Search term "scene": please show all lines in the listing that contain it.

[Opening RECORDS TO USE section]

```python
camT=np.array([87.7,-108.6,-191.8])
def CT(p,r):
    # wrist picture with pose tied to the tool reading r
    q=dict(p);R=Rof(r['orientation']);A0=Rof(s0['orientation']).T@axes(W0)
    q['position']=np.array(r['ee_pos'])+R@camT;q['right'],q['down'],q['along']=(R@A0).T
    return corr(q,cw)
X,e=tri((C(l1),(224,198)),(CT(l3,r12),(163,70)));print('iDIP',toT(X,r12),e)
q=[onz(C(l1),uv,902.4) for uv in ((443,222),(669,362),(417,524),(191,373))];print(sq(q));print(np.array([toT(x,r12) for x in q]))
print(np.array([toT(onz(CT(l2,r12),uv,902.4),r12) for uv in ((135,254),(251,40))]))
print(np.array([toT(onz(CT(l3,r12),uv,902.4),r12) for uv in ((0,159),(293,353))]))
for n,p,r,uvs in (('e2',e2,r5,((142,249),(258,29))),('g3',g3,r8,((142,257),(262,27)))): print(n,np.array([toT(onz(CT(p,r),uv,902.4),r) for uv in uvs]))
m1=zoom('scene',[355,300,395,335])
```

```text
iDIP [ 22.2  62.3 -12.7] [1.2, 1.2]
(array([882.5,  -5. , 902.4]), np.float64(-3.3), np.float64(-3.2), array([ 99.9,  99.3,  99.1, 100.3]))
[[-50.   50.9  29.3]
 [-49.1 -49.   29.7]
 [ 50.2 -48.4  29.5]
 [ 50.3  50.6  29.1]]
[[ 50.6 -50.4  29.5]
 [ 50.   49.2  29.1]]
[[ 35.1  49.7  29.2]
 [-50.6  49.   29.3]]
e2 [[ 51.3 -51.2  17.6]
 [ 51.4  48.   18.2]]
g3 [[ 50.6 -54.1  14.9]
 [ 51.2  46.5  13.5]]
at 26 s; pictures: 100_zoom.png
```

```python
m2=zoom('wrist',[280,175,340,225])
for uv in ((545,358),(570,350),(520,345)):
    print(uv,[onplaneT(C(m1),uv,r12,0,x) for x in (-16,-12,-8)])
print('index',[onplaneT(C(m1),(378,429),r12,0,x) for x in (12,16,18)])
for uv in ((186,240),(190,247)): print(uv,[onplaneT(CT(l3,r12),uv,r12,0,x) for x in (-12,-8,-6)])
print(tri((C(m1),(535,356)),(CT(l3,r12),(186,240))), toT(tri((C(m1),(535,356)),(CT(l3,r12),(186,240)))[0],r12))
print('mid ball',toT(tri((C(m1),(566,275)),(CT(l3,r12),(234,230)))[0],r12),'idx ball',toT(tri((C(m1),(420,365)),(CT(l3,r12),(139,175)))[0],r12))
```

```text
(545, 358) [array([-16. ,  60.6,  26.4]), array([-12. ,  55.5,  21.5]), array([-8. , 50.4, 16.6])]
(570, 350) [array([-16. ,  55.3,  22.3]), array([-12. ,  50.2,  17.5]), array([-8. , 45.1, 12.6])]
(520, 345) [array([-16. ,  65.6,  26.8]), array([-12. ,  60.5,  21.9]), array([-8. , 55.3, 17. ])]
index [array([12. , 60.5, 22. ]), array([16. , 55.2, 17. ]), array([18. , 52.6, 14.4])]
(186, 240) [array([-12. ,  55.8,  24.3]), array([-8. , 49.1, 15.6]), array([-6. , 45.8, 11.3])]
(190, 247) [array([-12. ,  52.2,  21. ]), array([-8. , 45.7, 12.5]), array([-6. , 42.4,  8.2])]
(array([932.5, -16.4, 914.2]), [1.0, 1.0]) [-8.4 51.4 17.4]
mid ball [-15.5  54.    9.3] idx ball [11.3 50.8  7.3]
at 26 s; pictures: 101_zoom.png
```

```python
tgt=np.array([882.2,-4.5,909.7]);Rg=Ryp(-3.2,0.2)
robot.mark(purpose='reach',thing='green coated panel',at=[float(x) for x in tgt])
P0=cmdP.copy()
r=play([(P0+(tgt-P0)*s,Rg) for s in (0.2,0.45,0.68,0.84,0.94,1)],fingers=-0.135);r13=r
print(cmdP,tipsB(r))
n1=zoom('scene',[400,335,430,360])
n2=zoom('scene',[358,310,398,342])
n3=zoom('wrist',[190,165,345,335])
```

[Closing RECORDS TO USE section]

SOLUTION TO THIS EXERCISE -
m1=zoom('scene',[355,300,395,335])
n1=zoom('scene',[400,335,430,360])
n2=zoom('scene',[358,310,398,342])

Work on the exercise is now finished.